The shotgun Beane, 58, had wielded in his attempt to rob the bar was in pieces. Two patrons had wrestled the weapon from him and, according to prosecutors, used it to repeatedly club the would-be robber while they waited for police to arrive at the scene.

Authorities were already responding to Beane's first failed robbery attempt that morning -- a raid into a nearby Husson's Pizza, which ended after the cashier fled through a back exit and left Beane to face off against an impossible cash register.

On Friday, Beane admitted to two charges of first-degree robbery in Kanawha County Circuit Judge Duke Bloom's courtroom. He faces a minimum of 20 years in prison if the judge decides to run the two charges consecutively. If not, Beane is guaranteed to spend at least 10 years behind bars.

Beane told the judge that he was in a drunken haze the day he tried to rob the two businesses, and did not remember many of the details, including entering the bar, or even driving to the pizza joint.

"Everything's kind of bits and pieces," he said, at times glumly shaking his head as he stood before the judge. "I remember going to Linda's, but I don't remember going in."

Beane said he agreed to the plea because video surveillance appeared to clearly show him taking part in the crime. Kanawha County assistant prosecutor Fred Giggenbach relayed most of the details of what happened that night.

On Nov. 6, at about 8 p.m., Beane donned a ski mask and a pair of sunglasses, walked through the front door of the Husson's Pizza at 6826 Sissonville Drive, pointed a .410 shotgun at several employees in the restaurant, and demanded money, Giggenbach said. The employees fled, and Beane left after failing to open the store's electronic cash register.

Later that night, Beane drove to Linda's Sports Bar at 7714 Sissonville Drive, again wearing a ski mask and sunglasses as he entered the bar, he closed the door quietly and "just stood there for a couple of seconds," bartender Cindy Harman told the Gazette.
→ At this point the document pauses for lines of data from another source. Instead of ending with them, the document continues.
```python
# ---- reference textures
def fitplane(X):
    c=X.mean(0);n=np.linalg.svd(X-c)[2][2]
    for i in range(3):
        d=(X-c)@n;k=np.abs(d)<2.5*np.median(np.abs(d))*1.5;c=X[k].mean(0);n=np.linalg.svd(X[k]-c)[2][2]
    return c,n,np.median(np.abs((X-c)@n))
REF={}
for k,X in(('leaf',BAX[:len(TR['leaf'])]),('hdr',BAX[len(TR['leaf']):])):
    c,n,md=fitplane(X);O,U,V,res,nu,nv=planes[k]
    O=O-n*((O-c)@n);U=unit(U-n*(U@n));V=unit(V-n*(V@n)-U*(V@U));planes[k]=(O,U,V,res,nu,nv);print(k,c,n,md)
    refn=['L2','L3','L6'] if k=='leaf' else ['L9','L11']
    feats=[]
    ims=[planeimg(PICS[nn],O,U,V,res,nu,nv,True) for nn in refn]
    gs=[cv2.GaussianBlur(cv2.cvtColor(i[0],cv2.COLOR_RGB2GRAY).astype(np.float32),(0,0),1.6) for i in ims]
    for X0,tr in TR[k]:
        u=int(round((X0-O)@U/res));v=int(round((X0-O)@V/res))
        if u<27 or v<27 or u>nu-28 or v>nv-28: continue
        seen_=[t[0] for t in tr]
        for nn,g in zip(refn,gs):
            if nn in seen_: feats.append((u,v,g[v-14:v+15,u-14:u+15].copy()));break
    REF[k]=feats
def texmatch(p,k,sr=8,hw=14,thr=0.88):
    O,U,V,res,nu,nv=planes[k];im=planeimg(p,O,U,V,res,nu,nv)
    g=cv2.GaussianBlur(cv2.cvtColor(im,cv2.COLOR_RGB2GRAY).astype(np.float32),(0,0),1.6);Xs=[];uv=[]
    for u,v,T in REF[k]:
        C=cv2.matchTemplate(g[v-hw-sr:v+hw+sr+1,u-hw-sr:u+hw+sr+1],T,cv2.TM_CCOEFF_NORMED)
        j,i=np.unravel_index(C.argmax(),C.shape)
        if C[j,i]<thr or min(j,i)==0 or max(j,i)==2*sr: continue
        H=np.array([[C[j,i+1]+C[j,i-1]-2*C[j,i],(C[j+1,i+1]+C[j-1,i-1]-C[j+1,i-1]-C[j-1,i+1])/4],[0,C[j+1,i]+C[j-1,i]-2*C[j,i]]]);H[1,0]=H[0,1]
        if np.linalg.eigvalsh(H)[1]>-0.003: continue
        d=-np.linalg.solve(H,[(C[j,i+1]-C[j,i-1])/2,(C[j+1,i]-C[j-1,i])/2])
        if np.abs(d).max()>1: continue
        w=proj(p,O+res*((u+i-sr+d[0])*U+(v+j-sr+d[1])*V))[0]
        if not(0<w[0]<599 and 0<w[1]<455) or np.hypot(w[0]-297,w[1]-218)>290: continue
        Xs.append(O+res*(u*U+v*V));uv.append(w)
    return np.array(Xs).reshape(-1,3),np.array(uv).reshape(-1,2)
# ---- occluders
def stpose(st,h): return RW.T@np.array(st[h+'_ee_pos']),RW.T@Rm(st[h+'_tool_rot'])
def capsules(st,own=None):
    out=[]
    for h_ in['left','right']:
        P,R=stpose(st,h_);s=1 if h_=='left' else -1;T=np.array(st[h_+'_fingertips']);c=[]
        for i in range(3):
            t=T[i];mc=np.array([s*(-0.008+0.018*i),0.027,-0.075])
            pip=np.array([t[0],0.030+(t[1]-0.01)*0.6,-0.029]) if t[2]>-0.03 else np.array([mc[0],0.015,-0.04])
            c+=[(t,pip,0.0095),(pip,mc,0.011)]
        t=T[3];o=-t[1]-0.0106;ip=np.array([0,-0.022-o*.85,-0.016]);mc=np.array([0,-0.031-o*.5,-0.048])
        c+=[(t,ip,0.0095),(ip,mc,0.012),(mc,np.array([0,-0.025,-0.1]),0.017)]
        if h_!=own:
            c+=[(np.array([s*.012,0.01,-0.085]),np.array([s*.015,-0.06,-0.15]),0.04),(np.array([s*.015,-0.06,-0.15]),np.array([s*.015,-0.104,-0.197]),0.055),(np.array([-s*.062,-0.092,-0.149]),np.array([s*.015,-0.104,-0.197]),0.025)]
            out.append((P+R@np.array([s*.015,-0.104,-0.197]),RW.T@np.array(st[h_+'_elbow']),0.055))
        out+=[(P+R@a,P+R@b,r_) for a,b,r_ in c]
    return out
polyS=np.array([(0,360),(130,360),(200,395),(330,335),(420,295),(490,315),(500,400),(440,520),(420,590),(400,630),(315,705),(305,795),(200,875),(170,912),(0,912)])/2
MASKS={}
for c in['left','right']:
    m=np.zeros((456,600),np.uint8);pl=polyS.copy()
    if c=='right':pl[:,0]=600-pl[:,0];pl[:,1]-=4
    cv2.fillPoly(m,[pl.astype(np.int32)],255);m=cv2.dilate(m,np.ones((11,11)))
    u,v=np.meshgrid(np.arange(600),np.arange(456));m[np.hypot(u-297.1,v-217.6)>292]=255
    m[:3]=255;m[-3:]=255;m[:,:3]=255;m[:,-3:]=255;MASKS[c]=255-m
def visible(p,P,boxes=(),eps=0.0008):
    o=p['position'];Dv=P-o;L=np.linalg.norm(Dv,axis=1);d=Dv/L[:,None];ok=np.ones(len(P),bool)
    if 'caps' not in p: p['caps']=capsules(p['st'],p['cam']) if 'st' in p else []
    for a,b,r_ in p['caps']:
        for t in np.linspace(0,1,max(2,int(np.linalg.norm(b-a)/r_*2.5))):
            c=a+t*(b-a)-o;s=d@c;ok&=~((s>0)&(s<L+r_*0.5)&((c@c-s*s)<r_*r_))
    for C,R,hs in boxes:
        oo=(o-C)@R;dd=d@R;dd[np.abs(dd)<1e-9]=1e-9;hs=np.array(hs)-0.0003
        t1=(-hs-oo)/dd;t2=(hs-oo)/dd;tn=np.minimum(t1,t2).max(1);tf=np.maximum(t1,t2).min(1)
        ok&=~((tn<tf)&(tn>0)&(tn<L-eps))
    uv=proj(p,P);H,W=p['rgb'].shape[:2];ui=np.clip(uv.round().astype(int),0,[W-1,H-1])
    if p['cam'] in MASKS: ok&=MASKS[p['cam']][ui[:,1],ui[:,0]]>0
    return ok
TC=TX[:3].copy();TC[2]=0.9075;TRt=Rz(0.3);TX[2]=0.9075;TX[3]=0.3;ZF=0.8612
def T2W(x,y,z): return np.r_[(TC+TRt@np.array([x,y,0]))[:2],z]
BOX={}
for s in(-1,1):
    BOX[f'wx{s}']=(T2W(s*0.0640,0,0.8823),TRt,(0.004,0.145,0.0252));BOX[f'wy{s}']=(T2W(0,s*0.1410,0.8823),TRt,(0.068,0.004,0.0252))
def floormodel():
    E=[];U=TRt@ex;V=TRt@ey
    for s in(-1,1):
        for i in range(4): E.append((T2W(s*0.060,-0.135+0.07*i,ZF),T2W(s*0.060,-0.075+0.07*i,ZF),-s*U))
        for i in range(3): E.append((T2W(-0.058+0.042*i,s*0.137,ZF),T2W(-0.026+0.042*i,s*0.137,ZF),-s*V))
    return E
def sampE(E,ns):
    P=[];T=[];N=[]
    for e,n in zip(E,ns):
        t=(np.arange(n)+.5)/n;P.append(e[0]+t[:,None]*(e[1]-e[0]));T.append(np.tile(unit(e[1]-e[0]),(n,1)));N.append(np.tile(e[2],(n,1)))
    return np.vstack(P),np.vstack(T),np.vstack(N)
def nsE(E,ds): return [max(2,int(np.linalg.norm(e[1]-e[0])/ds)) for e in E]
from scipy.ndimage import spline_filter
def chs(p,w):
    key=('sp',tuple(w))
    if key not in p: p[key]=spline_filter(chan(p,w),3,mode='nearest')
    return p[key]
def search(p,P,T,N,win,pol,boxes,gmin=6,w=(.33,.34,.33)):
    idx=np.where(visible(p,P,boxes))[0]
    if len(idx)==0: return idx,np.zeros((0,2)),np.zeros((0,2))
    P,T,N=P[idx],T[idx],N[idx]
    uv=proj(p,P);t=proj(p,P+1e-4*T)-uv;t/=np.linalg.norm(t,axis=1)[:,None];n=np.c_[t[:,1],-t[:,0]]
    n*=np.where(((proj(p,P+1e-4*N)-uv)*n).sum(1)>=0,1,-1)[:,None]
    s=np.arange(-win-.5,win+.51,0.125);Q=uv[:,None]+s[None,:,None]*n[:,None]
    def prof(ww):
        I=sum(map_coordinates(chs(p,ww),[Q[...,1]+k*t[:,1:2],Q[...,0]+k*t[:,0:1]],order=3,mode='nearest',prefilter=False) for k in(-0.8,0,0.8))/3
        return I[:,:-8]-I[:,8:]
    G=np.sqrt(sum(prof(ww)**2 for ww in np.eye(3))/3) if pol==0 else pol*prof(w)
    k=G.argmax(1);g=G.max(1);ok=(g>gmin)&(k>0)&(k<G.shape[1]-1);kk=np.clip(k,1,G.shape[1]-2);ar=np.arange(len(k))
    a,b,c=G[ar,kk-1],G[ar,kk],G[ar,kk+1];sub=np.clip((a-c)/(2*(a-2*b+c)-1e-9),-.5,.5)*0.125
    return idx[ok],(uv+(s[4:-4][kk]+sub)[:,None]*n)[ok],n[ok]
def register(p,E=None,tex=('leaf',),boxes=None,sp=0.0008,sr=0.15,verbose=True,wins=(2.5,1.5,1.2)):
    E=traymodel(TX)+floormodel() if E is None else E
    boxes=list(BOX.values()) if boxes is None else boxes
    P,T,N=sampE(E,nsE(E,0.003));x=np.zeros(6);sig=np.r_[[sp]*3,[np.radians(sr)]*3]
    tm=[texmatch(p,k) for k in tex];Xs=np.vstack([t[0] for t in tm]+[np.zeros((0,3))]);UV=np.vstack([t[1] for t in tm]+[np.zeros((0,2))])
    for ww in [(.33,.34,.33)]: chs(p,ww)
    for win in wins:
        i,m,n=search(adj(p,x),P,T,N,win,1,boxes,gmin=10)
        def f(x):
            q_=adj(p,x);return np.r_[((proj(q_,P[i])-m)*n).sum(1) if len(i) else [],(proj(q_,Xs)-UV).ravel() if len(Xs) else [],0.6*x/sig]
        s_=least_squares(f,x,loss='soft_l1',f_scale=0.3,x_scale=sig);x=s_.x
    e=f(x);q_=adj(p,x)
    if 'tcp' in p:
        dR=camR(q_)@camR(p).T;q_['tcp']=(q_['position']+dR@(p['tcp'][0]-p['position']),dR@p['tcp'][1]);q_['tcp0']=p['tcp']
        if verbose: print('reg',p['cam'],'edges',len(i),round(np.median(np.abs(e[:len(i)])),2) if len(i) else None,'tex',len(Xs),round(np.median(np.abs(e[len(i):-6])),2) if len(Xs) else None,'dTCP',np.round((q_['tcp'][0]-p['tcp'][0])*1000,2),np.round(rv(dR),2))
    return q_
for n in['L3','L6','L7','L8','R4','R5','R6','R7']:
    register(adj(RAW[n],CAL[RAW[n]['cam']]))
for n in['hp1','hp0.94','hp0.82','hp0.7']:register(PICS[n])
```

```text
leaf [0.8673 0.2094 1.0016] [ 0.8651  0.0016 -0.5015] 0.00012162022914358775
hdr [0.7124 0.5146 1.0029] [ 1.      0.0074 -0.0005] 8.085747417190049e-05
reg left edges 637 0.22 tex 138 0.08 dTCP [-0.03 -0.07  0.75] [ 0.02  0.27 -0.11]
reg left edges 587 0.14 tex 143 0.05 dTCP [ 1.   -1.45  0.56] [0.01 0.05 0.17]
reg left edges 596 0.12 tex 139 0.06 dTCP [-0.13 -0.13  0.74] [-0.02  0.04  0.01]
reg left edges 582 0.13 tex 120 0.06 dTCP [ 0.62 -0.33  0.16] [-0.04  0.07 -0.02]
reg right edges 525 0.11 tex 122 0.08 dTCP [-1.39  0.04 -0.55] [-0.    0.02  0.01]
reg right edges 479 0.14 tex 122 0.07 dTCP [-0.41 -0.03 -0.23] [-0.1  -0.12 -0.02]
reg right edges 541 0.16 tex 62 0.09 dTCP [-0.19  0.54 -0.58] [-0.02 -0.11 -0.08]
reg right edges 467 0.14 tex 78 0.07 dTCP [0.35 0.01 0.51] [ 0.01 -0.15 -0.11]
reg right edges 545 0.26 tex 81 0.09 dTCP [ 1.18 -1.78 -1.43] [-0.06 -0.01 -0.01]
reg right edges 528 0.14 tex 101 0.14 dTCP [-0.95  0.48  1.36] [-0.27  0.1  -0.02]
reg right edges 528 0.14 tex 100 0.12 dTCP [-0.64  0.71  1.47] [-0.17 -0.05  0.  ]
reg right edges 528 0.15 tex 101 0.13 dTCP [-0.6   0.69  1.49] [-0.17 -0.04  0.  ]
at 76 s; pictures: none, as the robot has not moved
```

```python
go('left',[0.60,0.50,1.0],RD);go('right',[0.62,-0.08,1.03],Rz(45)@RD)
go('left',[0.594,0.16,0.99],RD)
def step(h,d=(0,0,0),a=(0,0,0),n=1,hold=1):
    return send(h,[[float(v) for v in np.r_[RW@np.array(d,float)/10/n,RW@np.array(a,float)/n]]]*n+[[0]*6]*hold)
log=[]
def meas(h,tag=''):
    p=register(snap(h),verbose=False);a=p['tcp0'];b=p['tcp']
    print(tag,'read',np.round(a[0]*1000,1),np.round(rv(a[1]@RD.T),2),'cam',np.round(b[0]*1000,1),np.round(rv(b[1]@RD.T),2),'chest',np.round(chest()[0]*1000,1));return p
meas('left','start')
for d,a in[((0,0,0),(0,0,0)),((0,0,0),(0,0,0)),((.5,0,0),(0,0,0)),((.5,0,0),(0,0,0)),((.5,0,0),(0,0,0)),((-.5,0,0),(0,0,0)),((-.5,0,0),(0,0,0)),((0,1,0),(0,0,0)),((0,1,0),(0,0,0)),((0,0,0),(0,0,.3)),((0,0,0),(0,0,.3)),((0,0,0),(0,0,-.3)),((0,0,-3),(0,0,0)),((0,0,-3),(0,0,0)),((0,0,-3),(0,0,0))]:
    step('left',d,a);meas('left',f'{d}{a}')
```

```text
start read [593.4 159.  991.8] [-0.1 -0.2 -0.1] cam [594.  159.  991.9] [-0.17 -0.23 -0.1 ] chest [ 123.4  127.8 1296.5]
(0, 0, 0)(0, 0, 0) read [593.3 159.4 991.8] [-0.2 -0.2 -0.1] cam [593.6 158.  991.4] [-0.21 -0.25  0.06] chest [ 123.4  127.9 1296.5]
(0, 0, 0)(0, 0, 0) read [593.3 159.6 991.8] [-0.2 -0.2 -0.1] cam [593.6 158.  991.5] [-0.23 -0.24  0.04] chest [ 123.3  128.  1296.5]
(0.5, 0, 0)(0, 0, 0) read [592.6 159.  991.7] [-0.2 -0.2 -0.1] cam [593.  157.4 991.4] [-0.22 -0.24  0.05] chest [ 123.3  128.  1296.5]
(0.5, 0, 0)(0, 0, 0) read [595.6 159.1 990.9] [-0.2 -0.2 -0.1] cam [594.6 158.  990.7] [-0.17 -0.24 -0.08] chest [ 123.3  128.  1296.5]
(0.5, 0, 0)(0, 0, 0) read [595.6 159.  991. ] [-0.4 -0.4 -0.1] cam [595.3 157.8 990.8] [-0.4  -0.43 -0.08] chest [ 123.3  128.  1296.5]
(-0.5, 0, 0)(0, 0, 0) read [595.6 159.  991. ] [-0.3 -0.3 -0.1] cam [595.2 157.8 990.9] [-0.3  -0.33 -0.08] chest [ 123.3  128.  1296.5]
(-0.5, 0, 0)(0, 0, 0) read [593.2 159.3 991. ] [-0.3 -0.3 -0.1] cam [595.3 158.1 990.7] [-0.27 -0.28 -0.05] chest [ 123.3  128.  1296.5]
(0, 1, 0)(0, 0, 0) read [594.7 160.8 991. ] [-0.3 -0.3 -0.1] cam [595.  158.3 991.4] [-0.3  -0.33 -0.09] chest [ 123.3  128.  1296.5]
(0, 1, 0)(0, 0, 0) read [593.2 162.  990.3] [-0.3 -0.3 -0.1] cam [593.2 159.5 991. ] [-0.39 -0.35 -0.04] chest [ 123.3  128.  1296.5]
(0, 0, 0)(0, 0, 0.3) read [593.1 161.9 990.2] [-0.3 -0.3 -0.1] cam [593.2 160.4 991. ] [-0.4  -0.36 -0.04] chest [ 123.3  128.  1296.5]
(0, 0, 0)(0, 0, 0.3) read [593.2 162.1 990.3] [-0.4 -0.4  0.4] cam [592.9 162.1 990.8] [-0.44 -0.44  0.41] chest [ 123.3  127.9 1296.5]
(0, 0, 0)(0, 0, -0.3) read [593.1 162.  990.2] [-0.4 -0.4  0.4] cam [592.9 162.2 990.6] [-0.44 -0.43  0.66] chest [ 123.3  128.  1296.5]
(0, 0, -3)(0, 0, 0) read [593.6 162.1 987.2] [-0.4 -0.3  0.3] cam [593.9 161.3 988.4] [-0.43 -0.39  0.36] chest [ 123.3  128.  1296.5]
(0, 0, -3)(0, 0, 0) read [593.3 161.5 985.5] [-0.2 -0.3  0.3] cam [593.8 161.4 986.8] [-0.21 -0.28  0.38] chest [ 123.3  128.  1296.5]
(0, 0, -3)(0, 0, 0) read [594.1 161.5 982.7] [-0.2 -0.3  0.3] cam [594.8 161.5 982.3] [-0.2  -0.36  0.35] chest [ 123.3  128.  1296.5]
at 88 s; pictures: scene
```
"I thought maybe he was a weirdo," Harman said, at first not realizing that Beane was there to rob the place. "Halloween's over."

Beane pointed the shotgun at Harman and in a near-whisper told her to hand over whatever was in the cash register. That's when local drifter Steven Thaxton, one of the two patrons in the bar at the time, stepped in.
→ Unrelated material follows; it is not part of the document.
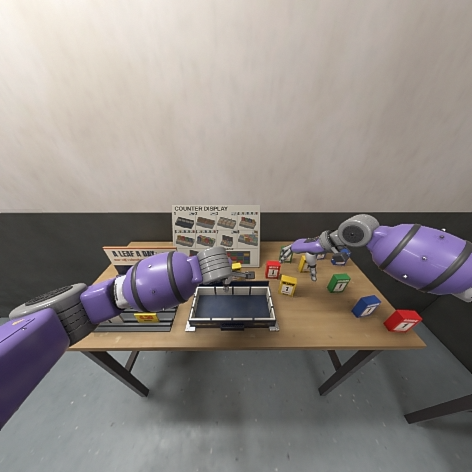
Thaxton laughed, and according to Harman, said, "'You're not going to try and rob us with a BB gun, are you?'"

Thaxton, soon aided by Gary Hall, began struggling with Beane and eventually wrested the weapon away and dragged him outside to the parking lot.

"Him and Steven just started fighting with the gun," Hall told the Gazette. "I knew if it went off it was either me or the bartender who gets shot. I didn't have any choice but to help."

Hall would not comment on what had transpired once the men were in the parking lot, but according to Giggenbach, Thaxton and Hall beat Beane with the shotgun until it broke apart.

Neither Giggenbach nor Harman knew of a way to reach Thaxton for comment.

Hall said that during the incident, Beane did not appear as drunk as he claimed Friday.

"I couldn't tell he was," Hall said. "He spoke awful plain. I knew whatever he was saying."